I am delighted to promote and support another report on data challenges in social housing.
This one is written by Dr Simon Williams of Service Insights Ltd and a friend of Golden Marzipan.
The idea for this research study arose from our work delivering customer satisfaction surveys in the social housing sector. Housing providers often experience complications accessing what could be considered basic information, that is, combining tenant profile and property information into a single spreadsheet.
I say another report because so far, I have collected half a dozen similar reports in the last year, including:
- Better Social Housing Report
- Regulator for Social Housing reports and consultations on Tenancy Satisfaction Measures, Consumer Regulation, and Sector Risk Profile
- Housing Ombudsman’s Spotlight Report on Knowledge and Information Systems.
The latter is also eminently readable and highly referenced in Dr Williams’s study.
You can download a full copy of the report at Research: Data Challenges in Social Housing – BCN
The report is highly readable, and I found the section on the impact on housing association staff the most interesting. This section illustrates how inaccurate data leads to poor decision-making, inaccurate reporting, operational inefficiencies, missed opportunities, and negative customer experiences. Employees express frustration with disparate data sources, manual manipulation, and a tendency to accept data challenges as normal.

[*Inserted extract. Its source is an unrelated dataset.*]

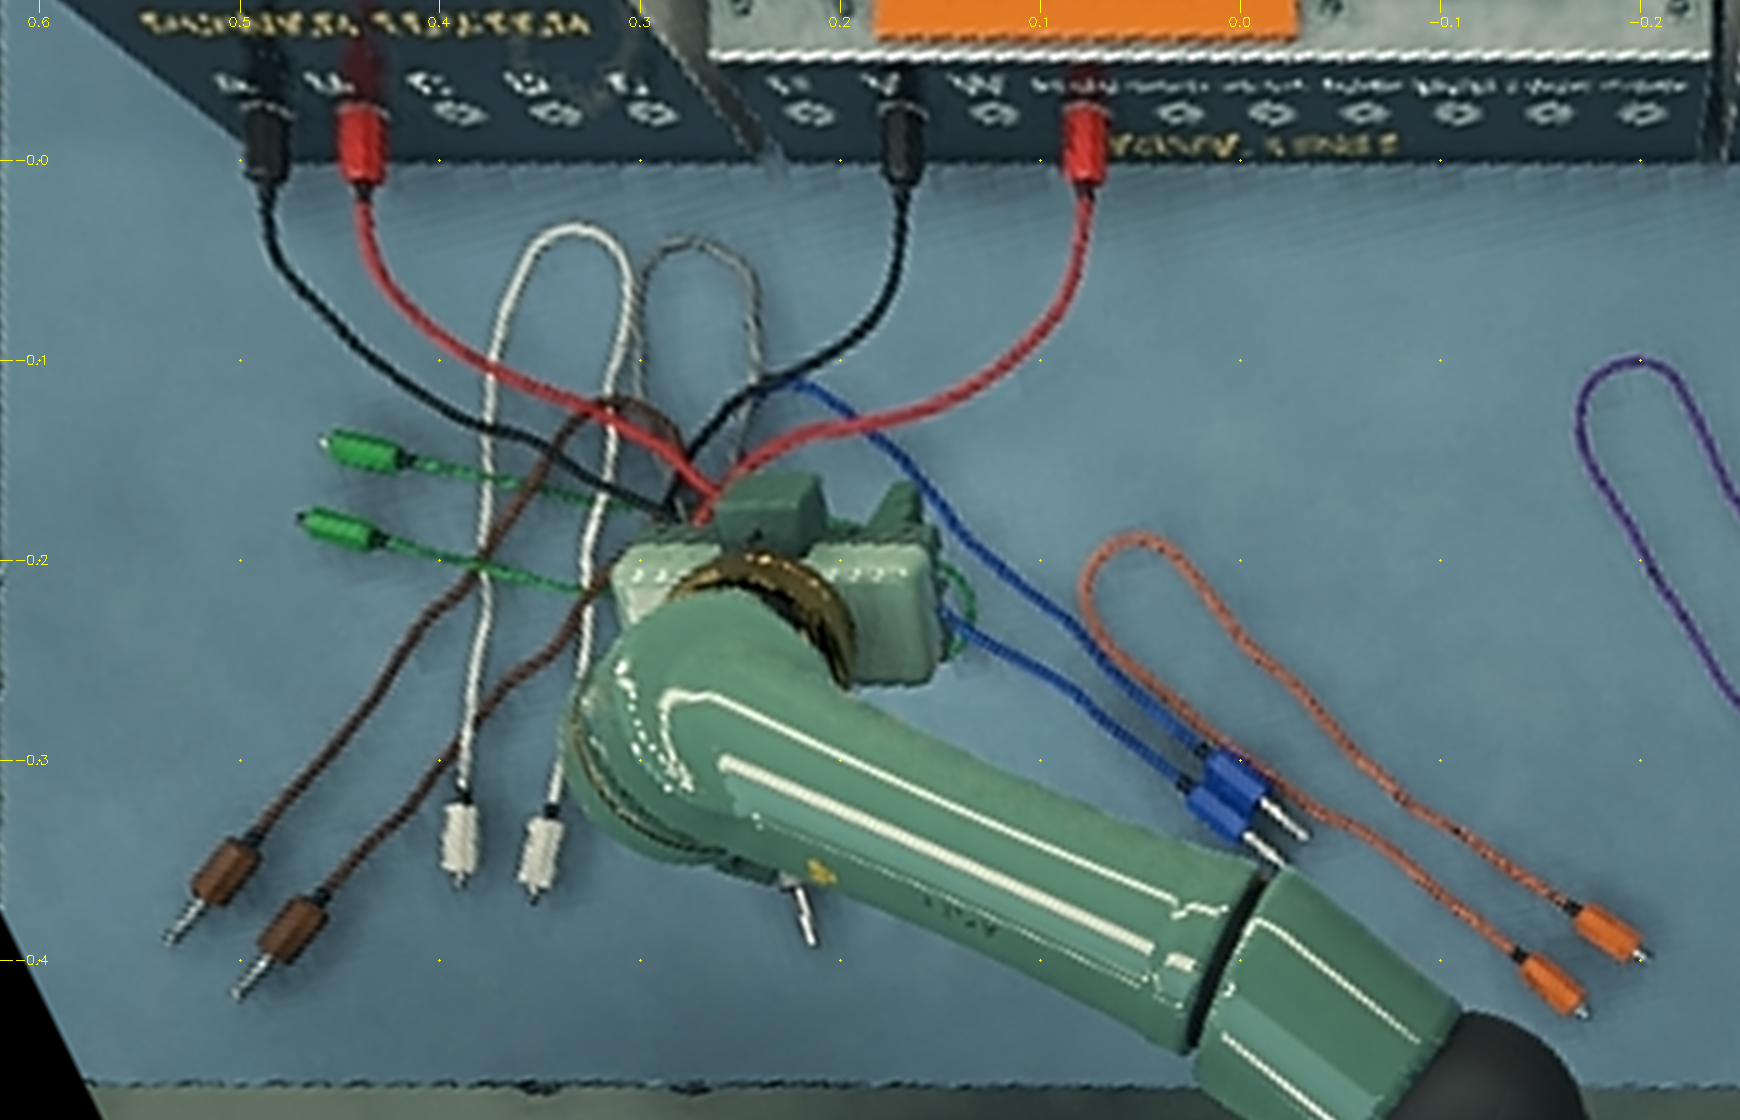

But all is not lost. Artificial Intelligence can improve productivity, and continued investment in information systems and cloud computing can improve things.

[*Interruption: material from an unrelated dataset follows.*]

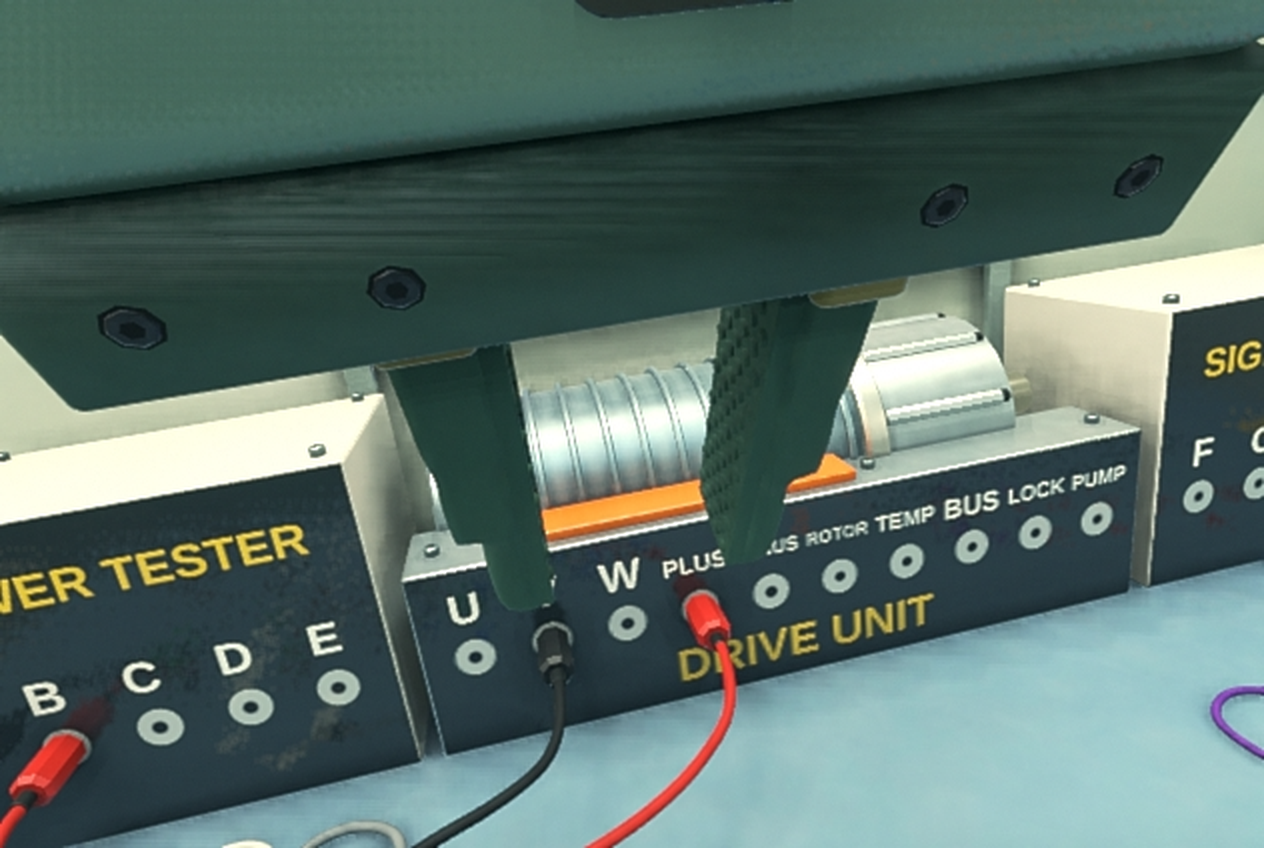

There are five recommendations covering silos, data quality, culture, and systems. The fifth and most important
Consider a sector-wide data strategy: As part of this research, an employee observed that, “Demands on social housing are increasing, data is becoming more important… maybe it’s time we need a sector-wide data strategy?”.
This may form the basis of useful debate. Because all social landlords will have similarities through the management of their homes and tenants, in principle, these similarities could be replicated at a much larger scale – through standardised practices technologically, and though standardised data terminology.

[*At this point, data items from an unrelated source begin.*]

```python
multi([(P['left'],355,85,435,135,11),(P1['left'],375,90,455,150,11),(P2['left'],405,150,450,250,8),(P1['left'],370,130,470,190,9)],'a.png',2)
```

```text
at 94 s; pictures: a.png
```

If this or similar approaches were undertaken to bring housing management data closer together at scale, it may lay even greater foundations and opportunities for maximising new knowledge gained through artificial intelligence to the benefit of the sector as a whole.
There are considerable overlaps with our thinking on the National Database for Social Housing Properties.
The Case for A National Database of Social Housing Property | Golden Marzipan
So, who is going to lead us on this quest from the Holy Grail?